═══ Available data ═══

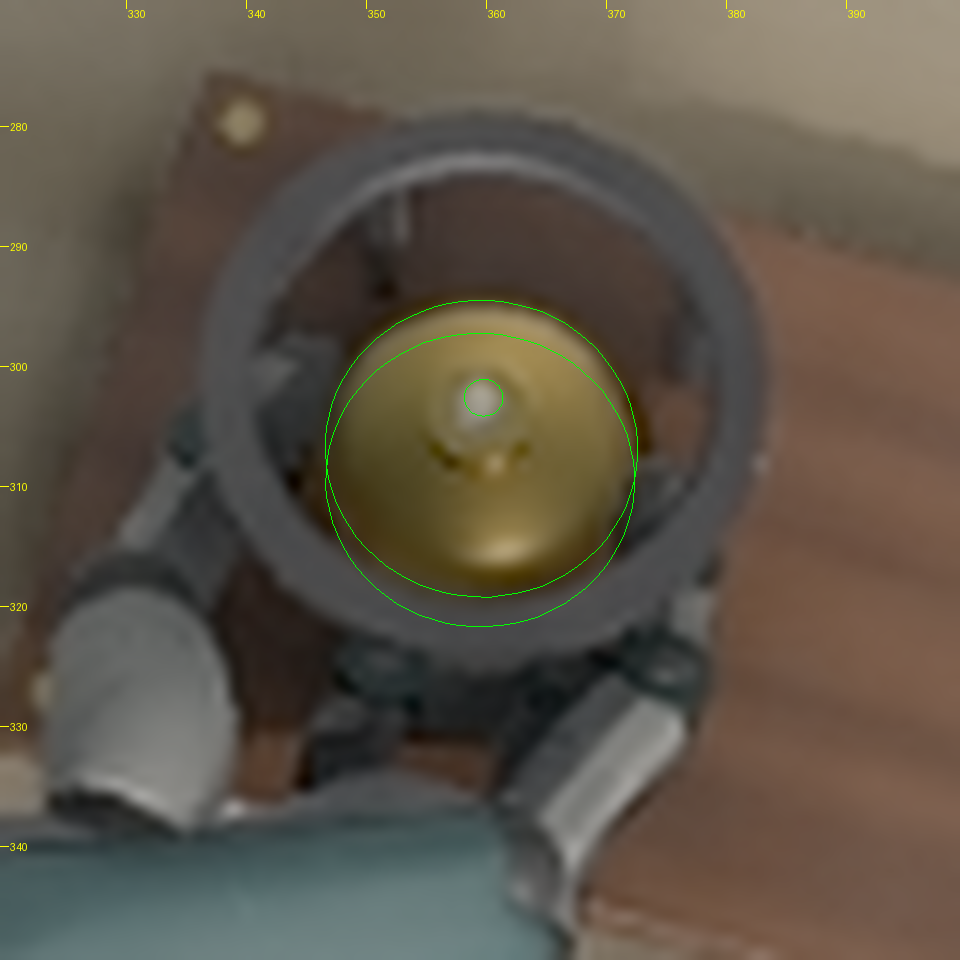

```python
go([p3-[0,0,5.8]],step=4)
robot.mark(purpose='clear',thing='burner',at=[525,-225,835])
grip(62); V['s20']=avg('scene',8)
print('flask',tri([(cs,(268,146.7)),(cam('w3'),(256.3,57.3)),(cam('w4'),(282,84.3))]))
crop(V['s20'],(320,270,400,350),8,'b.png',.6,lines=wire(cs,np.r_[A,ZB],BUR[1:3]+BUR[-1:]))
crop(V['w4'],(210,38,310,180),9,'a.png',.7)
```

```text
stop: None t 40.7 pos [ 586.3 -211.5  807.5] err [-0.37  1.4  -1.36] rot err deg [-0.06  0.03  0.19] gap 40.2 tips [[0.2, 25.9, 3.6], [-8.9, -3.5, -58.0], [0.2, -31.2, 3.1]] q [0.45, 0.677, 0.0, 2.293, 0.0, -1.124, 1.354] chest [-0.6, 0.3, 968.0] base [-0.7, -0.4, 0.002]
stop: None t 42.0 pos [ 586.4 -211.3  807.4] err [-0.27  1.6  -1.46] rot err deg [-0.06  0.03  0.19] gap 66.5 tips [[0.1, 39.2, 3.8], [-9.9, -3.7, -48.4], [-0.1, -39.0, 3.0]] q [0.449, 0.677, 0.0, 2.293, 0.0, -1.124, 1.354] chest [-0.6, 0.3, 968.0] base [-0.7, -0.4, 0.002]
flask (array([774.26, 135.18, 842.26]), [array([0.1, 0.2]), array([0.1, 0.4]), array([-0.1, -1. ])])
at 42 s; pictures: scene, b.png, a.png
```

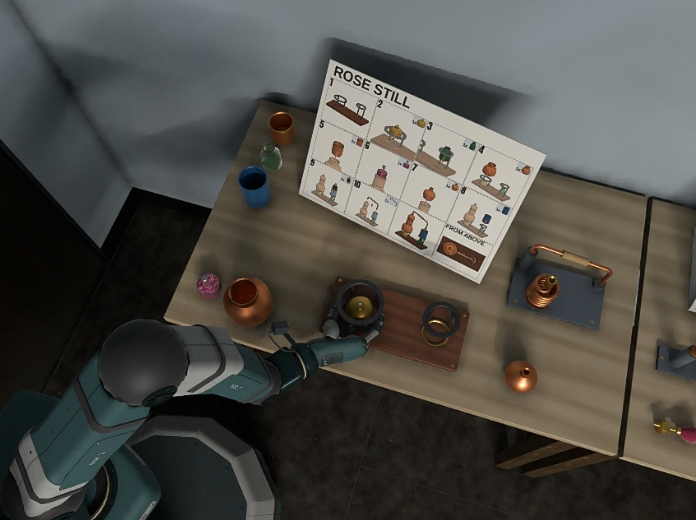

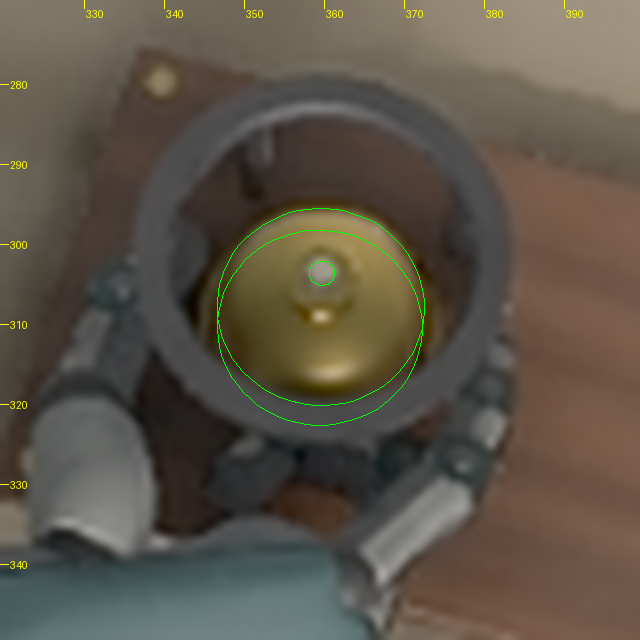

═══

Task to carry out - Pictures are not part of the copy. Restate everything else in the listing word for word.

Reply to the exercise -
```python
go([p3-[0,0,5.8]],step=4)
robot.mark(purpose='clear',thing='burner',at=[525,-225,835])
grip(62); V['s20']=avg('scene',8)
print('flask',tri([(cs,(268,146.7)),(cam('w3'),(256.3,57.3)),(cam('w4'),(282,84.3))]))
crop(V['s20'],(320,270,400,350),8,'b.png',.6,lines=wire(cs,np.r_[A,ZB],BUR[1:3]+BUR[-1:]))
crop(V['w4'],(210,38,310,180),9,'a.png',.7)
```

```text
stop: None t 40.7 pos [ 586.3 -211.5  807.5] err [-0.37  1.4  -1.36] rot err deg [-0.06  0.03  0.19] gap 40.2 tips [[0.2, 25.9, 3.6], [-8.9, -3.5, -58.0], [0.2, -31.2, 3.1]] q [0.45, 0.677, 0.0, 2.293, 0.0, -1.124, 1.354] chest [-0.6, 0.3, 968.0] base [-0.7, -0.4, 0.002]
stop: None t 42.0 pos [ 586.4 -211.3  807.4] err [-0.27  1.6  -1.46] rot err deg [-0.06  0.03  0.19] gap 66.5 tips [[0.1, 39.2, 3.8], [-9.9, -3.7, -48.4], [-0.1, -39.0, 3.0]] q [0.449, 0.677, 0.0, 2.293, 0.0, -1.124, 1.354] chest [-0.6, 0.3, 968.0] base [-0.7, -0.4, 0.002]
flask (array([774.26, 135.18, 842.26]), [array([0.1, 0.2]), array([0.1, 0.4]), array([-0.1, -1. ])])
at 42 s; pictures: scene, b.png, a.png
```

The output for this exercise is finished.